Она сидела не шевелясь почти час, следила за временем по наручным часам. Каждую секунду ждала взрыва. Забывчивый Медведев мог действительно бракованную бомбу сделать. Нога затекла, стала свинцовой и, казалось, вот-вот начнет дергаться непроизвольно. Потом Жаба стала звать на помощь, сначала тихо, затем в полный голос. Нога дрожала, сотрясалось все тело, каждую минуту мог прогреметь взрыв.

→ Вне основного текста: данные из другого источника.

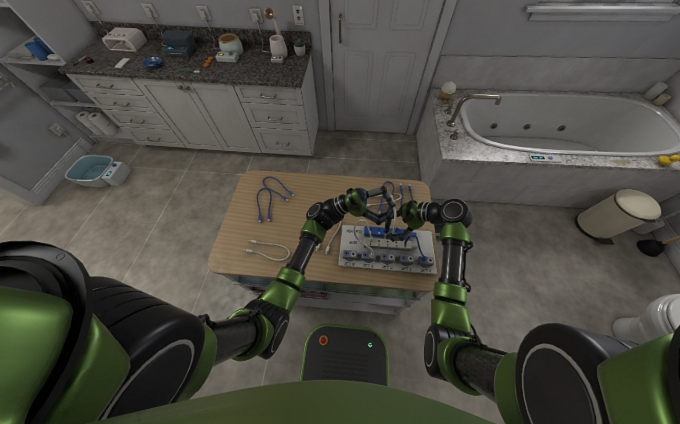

Ее услышали прохожие, два студента, примчались, дверь в квартиру была не закрыта. Обнаружили сидящую в кресле женщину, явно не в себе, талдычившую про бомбу. К ноге женщины был на бантик привязан шнур, конец которого валялся в коридоре. Принесли, показали этот пустой конец, женщина вскочила, стала кричать, что на нее было совершено покушение, требовать, чтобы вызвали милицию. Студенты подумали, что здесь впору вызывать психиатрическую помощь, и сочли за благо ускользнуть из квартиры. Милицию вызвала сама Агния Артуровна.

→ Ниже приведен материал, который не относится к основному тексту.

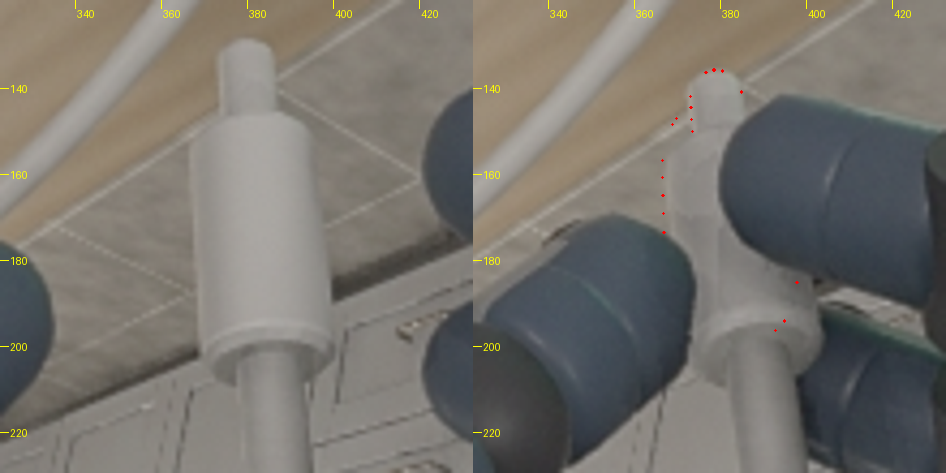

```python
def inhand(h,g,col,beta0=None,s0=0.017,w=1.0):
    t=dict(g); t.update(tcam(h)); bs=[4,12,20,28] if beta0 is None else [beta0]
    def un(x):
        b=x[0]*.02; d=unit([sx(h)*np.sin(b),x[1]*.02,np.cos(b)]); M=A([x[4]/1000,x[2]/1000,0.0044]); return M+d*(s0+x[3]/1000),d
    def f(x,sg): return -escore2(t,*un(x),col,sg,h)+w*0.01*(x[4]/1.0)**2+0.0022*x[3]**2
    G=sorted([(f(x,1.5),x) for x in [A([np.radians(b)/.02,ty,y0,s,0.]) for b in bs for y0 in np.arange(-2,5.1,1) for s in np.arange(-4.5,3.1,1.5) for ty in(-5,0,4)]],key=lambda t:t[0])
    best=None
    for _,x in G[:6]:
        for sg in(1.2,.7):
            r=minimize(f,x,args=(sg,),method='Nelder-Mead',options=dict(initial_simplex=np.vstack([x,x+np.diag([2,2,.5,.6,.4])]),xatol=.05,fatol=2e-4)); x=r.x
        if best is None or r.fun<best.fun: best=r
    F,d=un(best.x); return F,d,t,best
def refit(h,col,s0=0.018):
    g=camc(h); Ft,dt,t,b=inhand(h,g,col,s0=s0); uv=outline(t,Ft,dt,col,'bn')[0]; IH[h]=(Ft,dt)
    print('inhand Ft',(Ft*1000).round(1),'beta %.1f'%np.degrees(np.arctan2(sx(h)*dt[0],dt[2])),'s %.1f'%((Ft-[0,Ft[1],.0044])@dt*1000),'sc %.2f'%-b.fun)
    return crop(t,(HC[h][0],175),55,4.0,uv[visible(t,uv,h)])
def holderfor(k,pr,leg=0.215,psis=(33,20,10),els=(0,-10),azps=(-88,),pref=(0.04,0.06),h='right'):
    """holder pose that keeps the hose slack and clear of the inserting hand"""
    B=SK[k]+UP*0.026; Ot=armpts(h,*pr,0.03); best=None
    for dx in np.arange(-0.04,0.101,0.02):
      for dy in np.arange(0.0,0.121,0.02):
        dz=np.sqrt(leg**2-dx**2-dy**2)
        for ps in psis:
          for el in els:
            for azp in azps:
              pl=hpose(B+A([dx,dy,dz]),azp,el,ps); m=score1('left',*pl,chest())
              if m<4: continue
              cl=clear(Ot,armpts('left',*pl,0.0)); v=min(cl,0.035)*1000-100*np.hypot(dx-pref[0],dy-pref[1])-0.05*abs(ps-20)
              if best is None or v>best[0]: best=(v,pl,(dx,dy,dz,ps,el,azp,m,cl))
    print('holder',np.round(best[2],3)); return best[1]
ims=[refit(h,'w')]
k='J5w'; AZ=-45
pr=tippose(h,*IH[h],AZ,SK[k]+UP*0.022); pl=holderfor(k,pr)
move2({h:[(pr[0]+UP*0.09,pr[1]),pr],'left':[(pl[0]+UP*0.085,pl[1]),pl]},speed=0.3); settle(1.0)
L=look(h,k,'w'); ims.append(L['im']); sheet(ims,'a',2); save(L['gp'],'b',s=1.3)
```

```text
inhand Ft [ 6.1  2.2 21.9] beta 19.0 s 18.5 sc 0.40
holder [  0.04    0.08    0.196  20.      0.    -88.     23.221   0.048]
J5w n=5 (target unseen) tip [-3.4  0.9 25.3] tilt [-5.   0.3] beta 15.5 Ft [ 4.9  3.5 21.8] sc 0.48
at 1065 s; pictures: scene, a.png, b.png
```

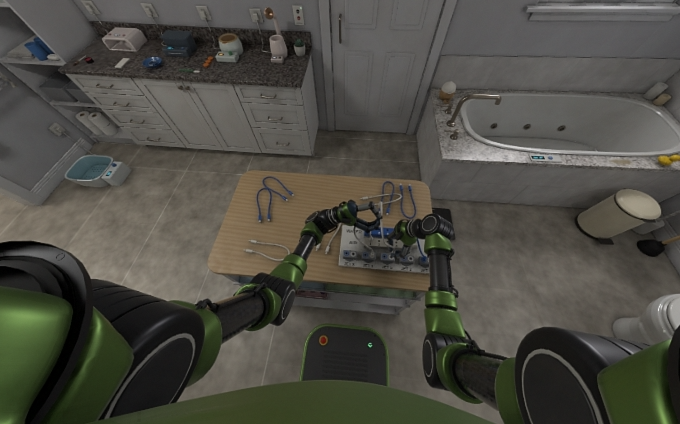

Приехавшие милиционеры отнеслись к ее словам с явным недоверием: ни следов бомбы, ни выстрелов, хотя гражданка утверждала, что террорист Медведев выстрелил в люстру, полетели осколки, пуля застряла в потолке. Где же пуля, осколки? На этот вопрос гражданка ответить не могла. Из доказательств покушения – только завядший букет цветов на полу и шнур. С другой стороны, на сумасшедшую, которых они достаточно повидали, она не походила, просто на очень возбужденную женщину, пережившую сильный страх. А от пацанов всего можно ожидать. Заявление приняли.
Жаба после ухода милиционеров немного успокоилась, вспомнила скепсис на лицах представителей закона, предположила, что ее делу могут не дать ход, и села писать развернутое заявление – получилось на шести листах.
Степка ждал вызова в милицию, готовился, но ему позвонили и велели прийти в отделение только через четыре дня, когда он уже стал слегка нервничать.
Допрашивал его капитан – дядька с рабоче-крестьянским лицом, умело играющий простака. Дослужился бы он до капитана в уголовном розыске, если бы был простаком!
Говорил капитан отечески, как бы сочувствуя Степке, разделяя его настроение:
– Мы навели справки о потерпевшей, тебя можно понять. Да я сам в школе был хулиганом, оторвой. Доску мазал воском, чтобы мел не писал. Кнопки учителям на стул подкладывал, а директору клеем намазал – намертво прилип.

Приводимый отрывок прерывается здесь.